Девушки сидят на поляне и плетут венки из одуванчиков. Одуванчики в их пальцах сотканы из воздуха, и сами девушки, в косынках и белых сарафанах, тоже возникли мгновение назад из этого блеклого солнечного свечения.
Милой сердечной добротой веет от таких полдней, когда люди не поют песен, на реку не бегут купаться, а как бы застыли в задумчивом замирании. Вся жизнь на многие годы вперед кажется ясной, простой и светлой. Люди доверчивы, они легки на обещания и своих обещаний не забывают.
Ветер не стихает, чердак шумит, как живой стремительный парус. И работать в такие дни прохладно и споро. Под этим ветреным полднем все кажется временным, как бы на мгновение оцепеневшим от быстрого полета куда-то в счастливый внимательный ветер.
Синева – воплощение простора. Нет ничего свободней и безграничней неба. Золото – воплощение стойкости. Там, где другие металлы превращаются в прах и ржавчину, золото не теряет своего блеска.

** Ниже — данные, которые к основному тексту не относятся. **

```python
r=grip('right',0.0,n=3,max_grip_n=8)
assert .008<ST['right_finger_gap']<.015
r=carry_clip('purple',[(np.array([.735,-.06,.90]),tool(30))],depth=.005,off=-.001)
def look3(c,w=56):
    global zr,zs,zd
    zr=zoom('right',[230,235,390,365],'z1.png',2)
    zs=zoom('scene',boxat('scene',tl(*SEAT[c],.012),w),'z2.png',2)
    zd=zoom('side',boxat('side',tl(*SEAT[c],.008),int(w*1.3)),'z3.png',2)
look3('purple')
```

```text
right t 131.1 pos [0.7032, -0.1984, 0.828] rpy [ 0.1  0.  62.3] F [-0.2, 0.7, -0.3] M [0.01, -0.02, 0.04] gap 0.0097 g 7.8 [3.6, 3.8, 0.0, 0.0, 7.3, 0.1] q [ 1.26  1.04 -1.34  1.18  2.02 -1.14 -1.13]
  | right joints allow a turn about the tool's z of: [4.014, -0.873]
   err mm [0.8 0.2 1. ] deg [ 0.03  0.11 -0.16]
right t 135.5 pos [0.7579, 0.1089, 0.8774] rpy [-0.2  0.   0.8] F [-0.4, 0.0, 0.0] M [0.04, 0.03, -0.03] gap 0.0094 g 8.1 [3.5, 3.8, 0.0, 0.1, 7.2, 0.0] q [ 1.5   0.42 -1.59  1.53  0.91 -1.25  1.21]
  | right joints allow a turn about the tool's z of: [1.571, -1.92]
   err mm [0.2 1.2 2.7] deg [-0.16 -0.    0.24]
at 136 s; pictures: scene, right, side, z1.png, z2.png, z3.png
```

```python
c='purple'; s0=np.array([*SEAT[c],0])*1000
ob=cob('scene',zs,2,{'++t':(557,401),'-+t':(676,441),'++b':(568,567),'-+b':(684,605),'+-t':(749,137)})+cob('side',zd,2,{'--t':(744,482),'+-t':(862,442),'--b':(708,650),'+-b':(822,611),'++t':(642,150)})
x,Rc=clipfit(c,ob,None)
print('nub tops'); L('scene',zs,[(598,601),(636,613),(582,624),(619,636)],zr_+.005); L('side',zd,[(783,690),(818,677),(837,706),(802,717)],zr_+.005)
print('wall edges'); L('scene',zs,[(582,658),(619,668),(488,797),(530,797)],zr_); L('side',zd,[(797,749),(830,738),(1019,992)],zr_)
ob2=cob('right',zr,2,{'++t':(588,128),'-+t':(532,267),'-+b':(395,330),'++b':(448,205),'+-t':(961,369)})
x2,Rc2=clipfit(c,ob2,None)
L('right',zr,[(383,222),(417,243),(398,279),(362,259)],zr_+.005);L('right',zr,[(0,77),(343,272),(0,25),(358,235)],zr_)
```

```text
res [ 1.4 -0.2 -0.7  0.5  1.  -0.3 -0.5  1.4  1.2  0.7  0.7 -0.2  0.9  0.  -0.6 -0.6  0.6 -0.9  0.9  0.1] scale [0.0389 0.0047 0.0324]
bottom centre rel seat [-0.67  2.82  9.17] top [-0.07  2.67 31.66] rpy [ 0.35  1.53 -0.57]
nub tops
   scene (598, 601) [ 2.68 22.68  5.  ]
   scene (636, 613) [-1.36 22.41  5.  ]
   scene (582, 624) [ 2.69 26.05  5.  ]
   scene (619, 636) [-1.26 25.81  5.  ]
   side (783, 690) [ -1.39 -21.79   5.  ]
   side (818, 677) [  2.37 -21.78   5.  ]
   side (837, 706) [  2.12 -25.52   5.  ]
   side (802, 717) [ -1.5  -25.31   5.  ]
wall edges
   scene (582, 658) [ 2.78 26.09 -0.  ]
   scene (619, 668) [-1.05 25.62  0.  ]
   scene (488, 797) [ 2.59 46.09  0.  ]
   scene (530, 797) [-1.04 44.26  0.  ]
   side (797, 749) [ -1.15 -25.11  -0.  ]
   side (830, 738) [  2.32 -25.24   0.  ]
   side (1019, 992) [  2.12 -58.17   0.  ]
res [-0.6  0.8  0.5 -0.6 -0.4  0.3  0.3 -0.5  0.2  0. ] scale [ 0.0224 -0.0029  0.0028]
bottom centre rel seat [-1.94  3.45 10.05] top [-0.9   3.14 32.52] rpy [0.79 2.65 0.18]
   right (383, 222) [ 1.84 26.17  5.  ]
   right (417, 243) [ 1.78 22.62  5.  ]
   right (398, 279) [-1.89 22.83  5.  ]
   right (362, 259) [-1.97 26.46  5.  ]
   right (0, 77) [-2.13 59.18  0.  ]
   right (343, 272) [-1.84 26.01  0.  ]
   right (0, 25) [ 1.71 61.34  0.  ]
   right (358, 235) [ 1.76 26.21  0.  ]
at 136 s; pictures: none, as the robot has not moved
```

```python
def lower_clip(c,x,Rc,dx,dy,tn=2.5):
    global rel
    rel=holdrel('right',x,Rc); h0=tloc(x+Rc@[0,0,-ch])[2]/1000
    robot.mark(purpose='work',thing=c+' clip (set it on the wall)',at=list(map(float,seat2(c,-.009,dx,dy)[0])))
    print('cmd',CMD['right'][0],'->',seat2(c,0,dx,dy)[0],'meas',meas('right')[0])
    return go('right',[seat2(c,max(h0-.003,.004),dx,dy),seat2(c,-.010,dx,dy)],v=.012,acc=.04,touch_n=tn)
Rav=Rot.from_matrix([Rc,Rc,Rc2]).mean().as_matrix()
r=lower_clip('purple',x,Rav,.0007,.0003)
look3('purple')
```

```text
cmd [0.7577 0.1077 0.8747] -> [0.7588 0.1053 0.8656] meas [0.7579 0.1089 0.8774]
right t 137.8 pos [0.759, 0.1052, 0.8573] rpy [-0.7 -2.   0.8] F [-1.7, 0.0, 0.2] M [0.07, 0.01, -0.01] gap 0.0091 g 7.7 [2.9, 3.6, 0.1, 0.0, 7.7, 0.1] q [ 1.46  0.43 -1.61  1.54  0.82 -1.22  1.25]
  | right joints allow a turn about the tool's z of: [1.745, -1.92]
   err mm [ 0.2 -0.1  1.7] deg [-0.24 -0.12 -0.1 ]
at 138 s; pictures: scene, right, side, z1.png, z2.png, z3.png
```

И о том и о другом я невольно подумал, когда зашел на почту сдать заказное письмо, а из окошечка меня осветило совершенно необычным светлым взглядом. Это не было простое ощущение радостной легкости от синего взгляда, тут глаза были синие, с тончайшей примесью золотого блеска. Это впечатление усиливалось благодаря тому, что над глазами сияли брови цвета утреннего солнца, а выше клубились такие же светлые кудри.
– У вас есть братья или сестры? – спросил я, когда девушка выдала мне квитанцию.
– Есть, – ответила она, насторожившись, но, заметив, что я хочу завести шутливый разговор, смутилась и закрыла окошечко.
Вскоре произошла еще одна встреча. По дороге шел трактор, а я стоял за обочиной, ожидая, когда уляжется пыль.
– Далеко? – спросил меня паренек-тракторист.
Лихо перемазанное лицо его давало все основания думать, что умывается он исключительно сажей. Но с чумазого безусого лица плеснуло той же чистотой иссиня-золотоватых глаз.
Я вскочил в кабину. Так и есть. Его первая старшая сестра работает на почте, зовут ее Лида, сегодня вечером она придет на выходной в деревню. Вторая старшая сестра на алтайской целине, и я не запомнил ее имени, потому что это неважно. Трое младших братьев рыбачат здесь на реке, а мать неподалеку косит с бригадой сено. Отец уже пять лет как бросил семью. Все это я успел узнать, пока мои дневные планы дозволяли пользоваться услугами гусеничного транспорта.
Вечером я намеренно возвращался берегом реки и, конечно, наткнулся на тех, кого надеялся встретить. Свесив ноги с обрыва, два малыша в штанишках с лямками крест-накрест сидели в траве и околдованно смотрели на реку. На берегу стоял с удочкой старший, такой же беловолосый. Из его оттопыренного кармана торчал вздрагивающий рыбий хвост… Мальчик ловил пескарей и складывал их в карман, а братья молча смотрели на него, восхищенно навострив маленькие прозрачные ушки.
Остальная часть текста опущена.